Opinión

Son los algoritmos, estúpida

ESTE VERANO leí El filtro burbuja de Elis Pariser. Se lo recomiendo si les gustan los libros de terror.

Lo tuve que leer a poquitos por el asunto de la tensión arterial: me alteraba tanto que me sacaba violentamente del estado bastante zen en el que me encontraba y después tenía que pasar varios minutos de pasmar reconcentrado para volver a él. Qué miedo pasé.

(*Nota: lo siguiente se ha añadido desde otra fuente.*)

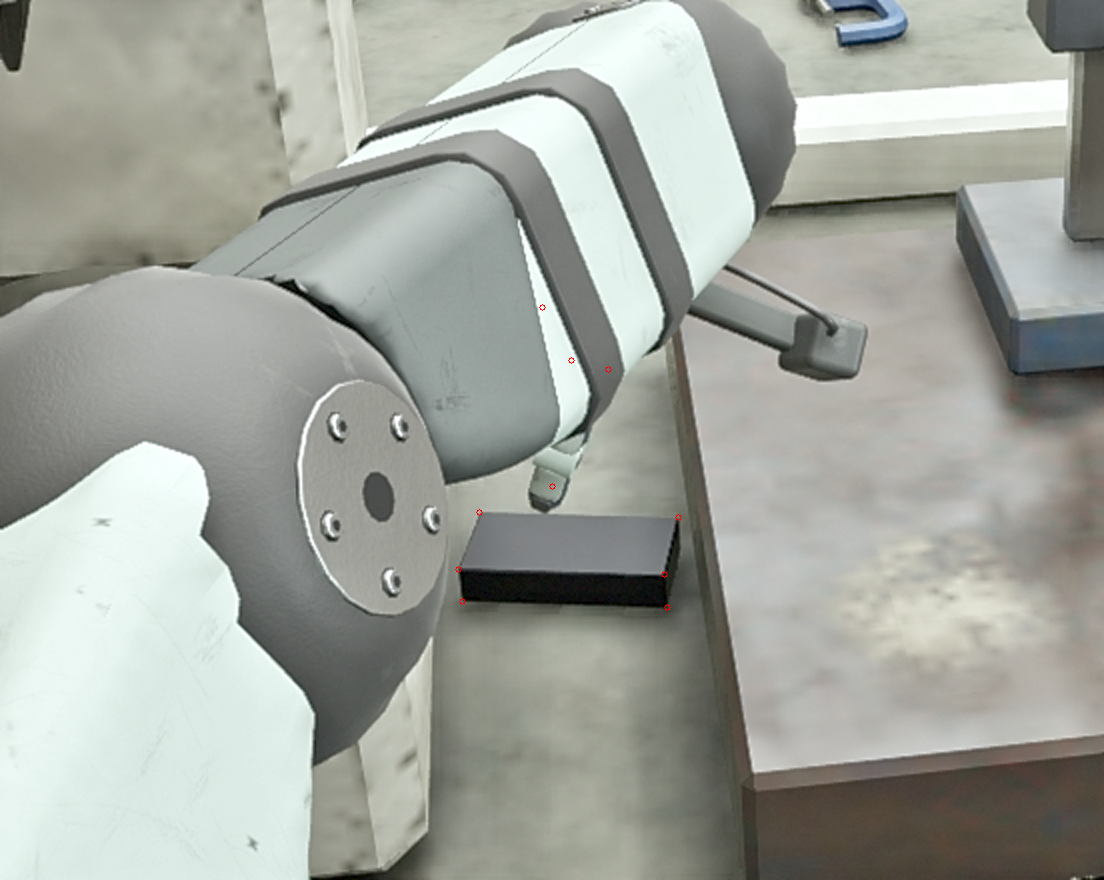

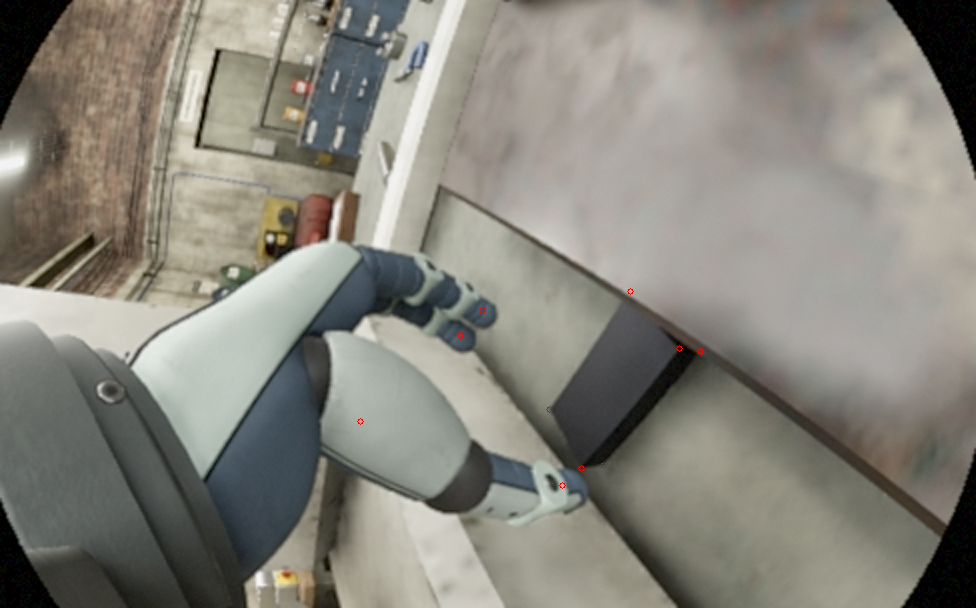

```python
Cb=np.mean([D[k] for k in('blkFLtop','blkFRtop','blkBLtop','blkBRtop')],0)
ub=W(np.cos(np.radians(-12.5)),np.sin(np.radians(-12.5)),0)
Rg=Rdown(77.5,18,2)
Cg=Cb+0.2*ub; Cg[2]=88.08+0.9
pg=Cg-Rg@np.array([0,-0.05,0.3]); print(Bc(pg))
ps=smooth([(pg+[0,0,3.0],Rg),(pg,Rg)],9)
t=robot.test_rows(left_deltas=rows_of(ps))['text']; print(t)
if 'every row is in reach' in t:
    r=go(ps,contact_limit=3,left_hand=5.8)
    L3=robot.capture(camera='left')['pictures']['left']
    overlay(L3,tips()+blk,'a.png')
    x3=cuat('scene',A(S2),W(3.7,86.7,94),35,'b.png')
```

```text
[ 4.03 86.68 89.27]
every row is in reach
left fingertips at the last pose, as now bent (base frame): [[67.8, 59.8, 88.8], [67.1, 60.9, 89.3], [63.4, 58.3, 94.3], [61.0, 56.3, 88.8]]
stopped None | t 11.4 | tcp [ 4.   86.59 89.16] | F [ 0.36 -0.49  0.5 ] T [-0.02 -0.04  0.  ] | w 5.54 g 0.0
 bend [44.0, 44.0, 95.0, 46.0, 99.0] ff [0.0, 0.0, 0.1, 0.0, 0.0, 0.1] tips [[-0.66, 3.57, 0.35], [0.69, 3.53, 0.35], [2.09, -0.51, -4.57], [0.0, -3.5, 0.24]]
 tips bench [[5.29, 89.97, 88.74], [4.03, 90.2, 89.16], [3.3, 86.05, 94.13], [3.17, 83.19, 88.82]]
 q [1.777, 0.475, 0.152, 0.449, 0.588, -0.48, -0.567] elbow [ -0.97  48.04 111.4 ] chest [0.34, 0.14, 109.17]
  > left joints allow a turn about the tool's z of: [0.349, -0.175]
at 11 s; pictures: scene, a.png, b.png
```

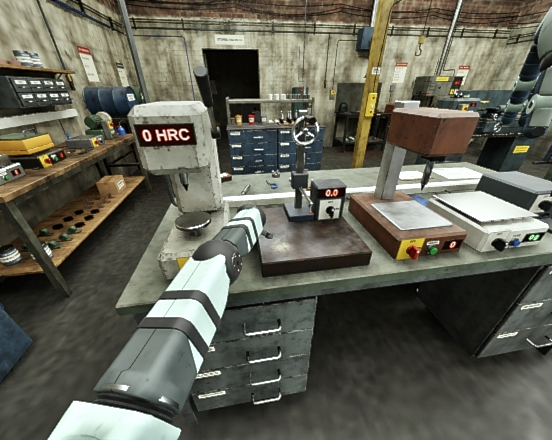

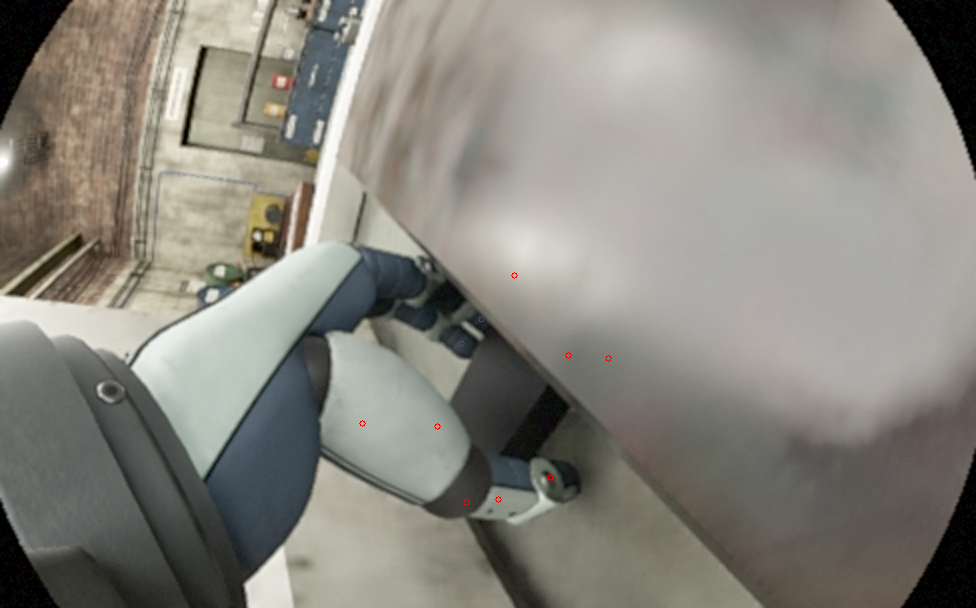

El de Pariser es un ensayo sobre lo poco que entendemos el funcionamiento de internet pese al tiempo que pasamos en ella y lo jocoso que resulta que creamos que nos estamos informando, cuando en realidad los algoritmos nos presentan un mundo a medida y solo ese. Con nuestras búsquedas, nuestros 'me gusta', nuestros comentarios, nuestras reproducciones de vídeo, nuestras compras, nuestra priorización de lectura, internet nos enseña la realidad que nos interesa, no la que nos conviene para la comprensión del mundo y la supervivencia consciente. Sabe qué nos interesa porque nosotros se lo decimos. No paramos de hacerlo.

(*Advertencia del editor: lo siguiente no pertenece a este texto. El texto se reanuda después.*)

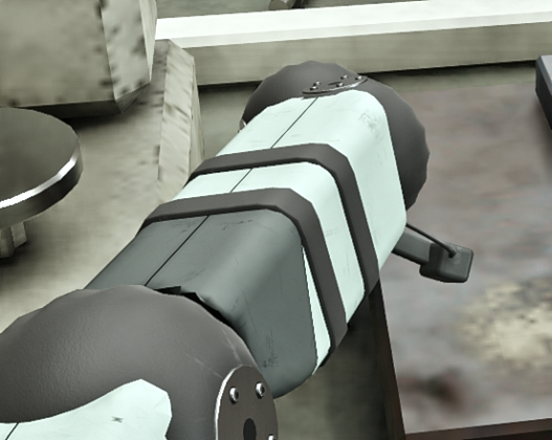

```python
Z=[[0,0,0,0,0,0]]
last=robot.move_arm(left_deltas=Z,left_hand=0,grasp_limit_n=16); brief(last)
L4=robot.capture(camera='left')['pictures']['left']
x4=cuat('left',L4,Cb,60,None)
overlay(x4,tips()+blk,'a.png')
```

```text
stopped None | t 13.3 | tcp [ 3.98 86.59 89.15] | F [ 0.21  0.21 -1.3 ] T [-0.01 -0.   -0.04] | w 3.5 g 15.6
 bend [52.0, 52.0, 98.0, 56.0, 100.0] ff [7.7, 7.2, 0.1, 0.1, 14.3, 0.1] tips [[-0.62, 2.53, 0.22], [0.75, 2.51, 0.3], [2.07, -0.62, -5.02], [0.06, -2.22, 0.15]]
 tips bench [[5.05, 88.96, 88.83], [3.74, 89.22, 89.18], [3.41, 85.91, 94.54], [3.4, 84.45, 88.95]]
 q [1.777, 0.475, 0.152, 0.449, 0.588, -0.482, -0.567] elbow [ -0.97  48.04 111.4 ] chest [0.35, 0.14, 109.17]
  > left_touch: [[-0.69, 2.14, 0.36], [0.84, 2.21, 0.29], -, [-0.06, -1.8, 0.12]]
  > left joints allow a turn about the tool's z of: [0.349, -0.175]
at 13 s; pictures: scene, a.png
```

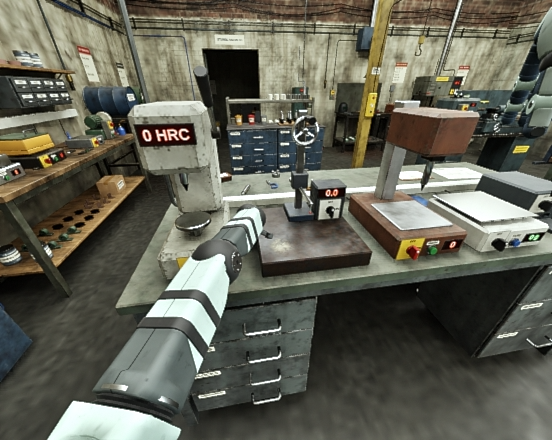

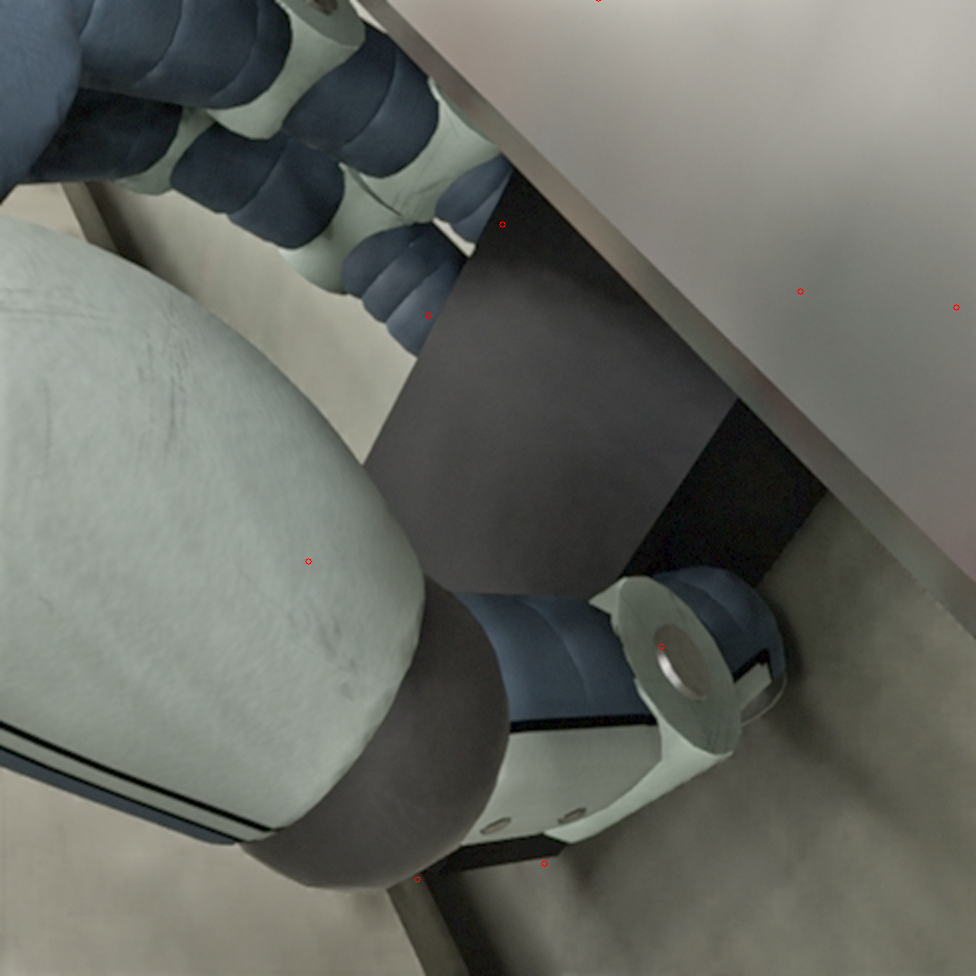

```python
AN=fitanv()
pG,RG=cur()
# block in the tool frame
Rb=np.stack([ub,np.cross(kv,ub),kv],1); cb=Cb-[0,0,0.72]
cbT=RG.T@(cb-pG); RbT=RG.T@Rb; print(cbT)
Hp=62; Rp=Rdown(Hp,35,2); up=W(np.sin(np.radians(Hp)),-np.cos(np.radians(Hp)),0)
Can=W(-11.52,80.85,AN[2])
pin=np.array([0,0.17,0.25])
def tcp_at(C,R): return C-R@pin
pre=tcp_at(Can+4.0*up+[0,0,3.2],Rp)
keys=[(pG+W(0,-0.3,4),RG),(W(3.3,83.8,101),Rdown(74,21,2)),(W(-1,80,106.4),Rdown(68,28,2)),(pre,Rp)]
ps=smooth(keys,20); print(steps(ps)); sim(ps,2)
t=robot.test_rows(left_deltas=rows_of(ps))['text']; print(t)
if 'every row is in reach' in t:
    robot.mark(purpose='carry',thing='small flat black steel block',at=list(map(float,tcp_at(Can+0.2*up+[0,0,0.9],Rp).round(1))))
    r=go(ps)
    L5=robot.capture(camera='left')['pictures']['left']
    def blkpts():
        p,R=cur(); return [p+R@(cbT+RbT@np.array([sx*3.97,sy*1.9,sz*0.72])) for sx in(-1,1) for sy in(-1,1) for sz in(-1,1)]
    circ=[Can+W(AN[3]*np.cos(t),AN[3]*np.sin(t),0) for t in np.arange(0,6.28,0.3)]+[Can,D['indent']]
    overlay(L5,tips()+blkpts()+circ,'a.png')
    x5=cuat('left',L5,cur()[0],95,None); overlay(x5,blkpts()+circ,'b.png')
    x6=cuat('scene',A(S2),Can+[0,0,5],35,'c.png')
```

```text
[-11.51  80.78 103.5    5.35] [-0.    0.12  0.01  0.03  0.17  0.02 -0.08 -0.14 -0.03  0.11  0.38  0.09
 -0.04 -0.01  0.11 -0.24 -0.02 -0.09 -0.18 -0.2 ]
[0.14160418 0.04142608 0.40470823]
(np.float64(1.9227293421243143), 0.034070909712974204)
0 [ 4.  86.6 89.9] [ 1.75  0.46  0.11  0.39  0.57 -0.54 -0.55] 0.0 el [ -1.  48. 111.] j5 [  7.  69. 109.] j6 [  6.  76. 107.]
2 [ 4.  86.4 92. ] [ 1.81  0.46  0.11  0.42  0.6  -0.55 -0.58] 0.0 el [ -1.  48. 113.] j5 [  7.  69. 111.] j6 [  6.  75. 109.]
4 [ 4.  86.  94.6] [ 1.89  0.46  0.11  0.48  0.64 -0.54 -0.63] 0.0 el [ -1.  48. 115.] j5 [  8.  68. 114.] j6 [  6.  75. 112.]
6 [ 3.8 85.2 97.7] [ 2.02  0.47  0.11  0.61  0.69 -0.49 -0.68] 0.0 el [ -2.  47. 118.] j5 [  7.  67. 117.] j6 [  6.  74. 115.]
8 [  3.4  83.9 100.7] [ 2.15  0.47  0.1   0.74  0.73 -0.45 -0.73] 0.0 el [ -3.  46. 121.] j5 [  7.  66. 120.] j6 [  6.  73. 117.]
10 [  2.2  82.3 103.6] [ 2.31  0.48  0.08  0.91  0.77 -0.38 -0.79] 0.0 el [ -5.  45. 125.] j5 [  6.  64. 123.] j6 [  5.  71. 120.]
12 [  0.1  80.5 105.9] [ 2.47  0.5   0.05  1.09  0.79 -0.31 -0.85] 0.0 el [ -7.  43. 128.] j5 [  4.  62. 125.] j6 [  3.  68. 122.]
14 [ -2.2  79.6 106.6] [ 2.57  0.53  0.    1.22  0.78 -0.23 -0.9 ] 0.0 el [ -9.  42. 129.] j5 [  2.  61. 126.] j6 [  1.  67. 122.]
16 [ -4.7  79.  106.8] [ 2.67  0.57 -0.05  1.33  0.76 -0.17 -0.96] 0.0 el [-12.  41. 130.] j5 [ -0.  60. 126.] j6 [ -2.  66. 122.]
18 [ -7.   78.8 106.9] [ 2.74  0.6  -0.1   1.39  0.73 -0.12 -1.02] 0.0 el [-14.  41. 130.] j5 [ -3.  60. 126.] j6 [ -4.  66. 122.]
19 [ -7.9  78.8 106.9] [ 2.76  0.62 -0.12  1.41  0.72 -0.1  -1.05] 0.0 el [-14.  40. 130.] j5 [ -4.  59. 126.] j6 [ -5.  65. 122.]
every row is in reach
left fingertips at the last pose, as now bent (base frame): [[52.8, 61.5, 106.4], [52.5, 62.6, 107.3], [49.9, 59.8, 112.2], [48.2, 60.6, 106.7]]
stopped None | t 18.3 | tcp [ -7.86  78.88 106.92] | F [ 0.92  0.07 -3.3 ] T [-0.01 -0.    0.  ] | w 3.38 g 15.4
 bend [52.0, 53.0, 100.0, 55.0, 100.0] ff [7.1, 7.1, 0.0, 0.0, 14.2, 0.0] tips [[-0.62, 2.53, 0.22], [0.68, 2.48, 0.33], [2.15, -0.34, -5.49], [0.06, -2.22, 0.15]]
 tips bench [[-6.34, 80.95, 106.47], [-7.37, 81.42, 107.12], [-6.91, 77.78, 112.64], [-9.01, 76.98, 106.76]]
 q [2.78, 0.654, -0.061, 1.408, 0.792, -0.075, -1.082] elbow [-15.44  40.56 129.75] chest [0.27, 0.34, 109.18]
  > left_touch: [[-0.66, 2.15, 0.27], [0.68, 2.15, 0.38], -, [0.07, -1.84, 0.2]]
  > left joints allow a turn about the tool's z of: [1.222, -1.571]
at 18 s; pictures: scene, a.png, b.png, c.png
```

Mira que somos curiosos. Por un lado, cómo apreciamos lo enigmático, lo misterioso. Cómo usamos esos adjetivos sistemáticamente como un halago. Los ojos de Lauren Bacall bajo el flequillo, Camus, pensativo, con el cuello del abrigo subido. Cómo recurrimos a ellos para definir a quien nos gusta, para esa mirada que intuimos que guarda tantas cosas, quizás fundamentalmente una creciente miopía. Por otro, con qué despreocupación y entrega regalamos nuestra información, dejamos que con ella se hagan paquetes, se vendan y conviertan a muchas empresas en multimillonarias. Nos cuesta confesar un miedo a alguien que nos quiere, pero enseguida contamos a una aplicación del teléfono el dinero que tenemos en el banco, nuestro ciclo de ovulación, los kilómetros que caminamos al día y por dónde, nuestro nivel de colesterol malo.

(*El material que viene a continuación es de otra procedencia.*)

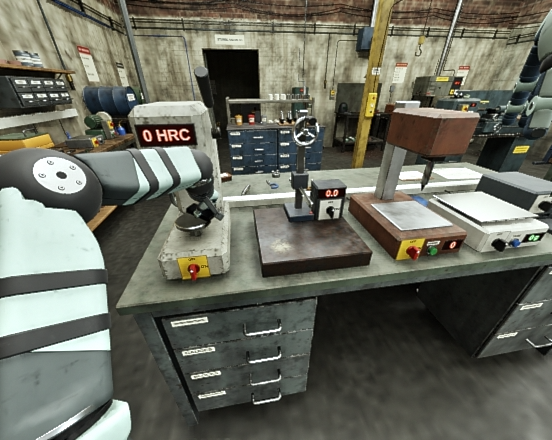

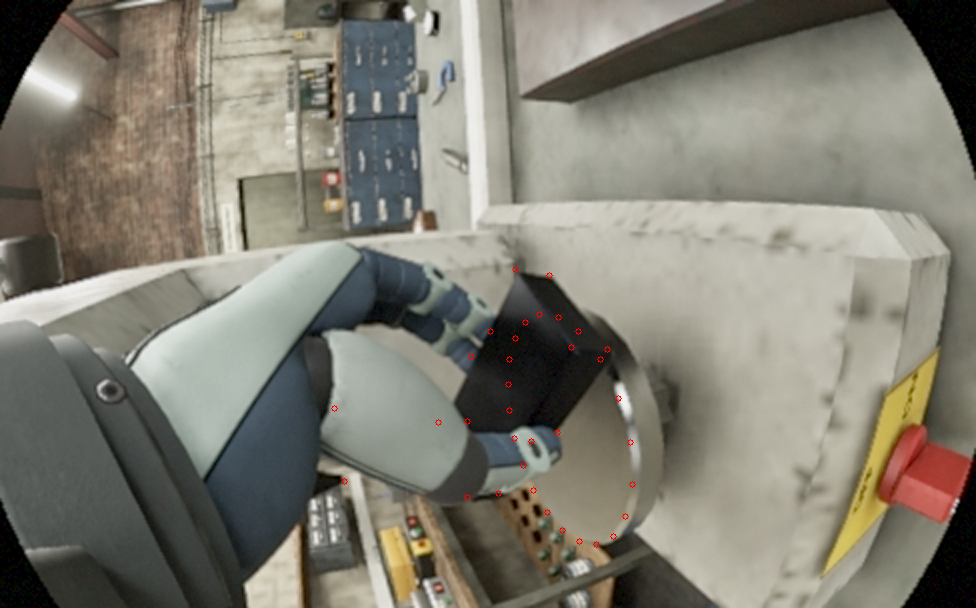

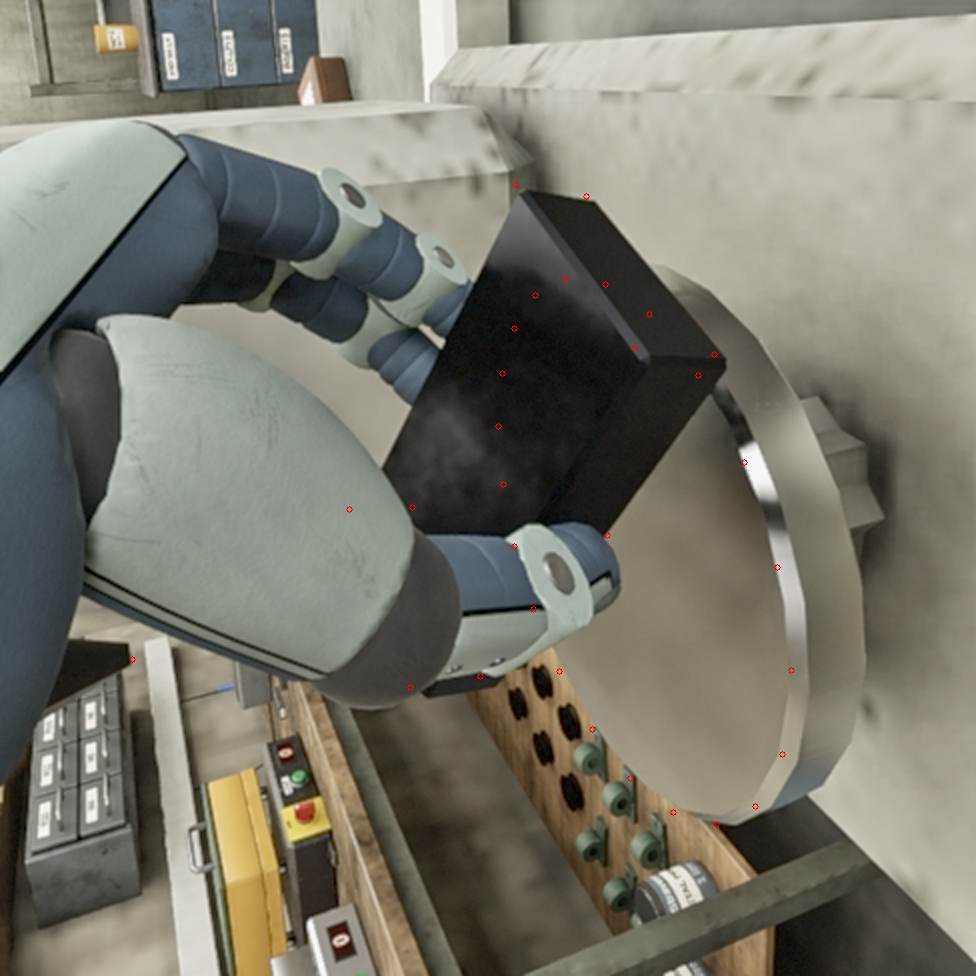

A cambio de desnudarnos como ante nadie, porque no hay quien nos conozca mejor que las empresas de internet, estas nos entregan un mundo despejado de lo que nos perturba, nos inquieta, nos incomoda o nos desinteresa. Solo nos pone delante lo que queremos ver, que menudo universo reducido es ese. Además, nos entierra en tanta información, siempre parecida, siempre complaciente, siempre coincidente con nuestros gustos, que vivimos la ilusión de que sabemos lo que se cuece en el mundo. Ja, nos recuerda Pariser.

El caso es que informarse hoy en día, informarse de verdad, cada vez es más difícil. Si Google, Facebook, Twitter e Instagram saben tu edad, tu raza, a quién votas, lo que pesas y lo que querrías pesar, que tienes problemas para concebir, que tienes depresión, en qué te gastas el dinero y las calles por las que vas al trabajo nunca te van a enseñar lo que le muestra a alguien 30 años mayor que tú, de otra raza, con otro voto, que no tiene problemas de peso pero sí de riñón, que tiene tres hijos, que se gasta el dinero en otras cosas en las que no te lo gastas tú. Para dar con todos esos otros mundos tienes que buscar, pero buceando en apnea, eligiendo seguir a quien no soportas, yendo a los sitios a los que nunca irías. Hay que hacer viajes extremos para dar con algo que tú eliges, que nadie ha seleccionado para ti, sin esa masticación previa que nos hacen a todos las empresas de internet.

O sea, que hay que sachar, lo que es trabajoso y cansadísimo. Por eso se hace poco y por eso cada vez que pienso que he leído bastante de algo y tengo la tentación de formarme una opinión Pariser me grita: "Son los algoritmos, estúpida".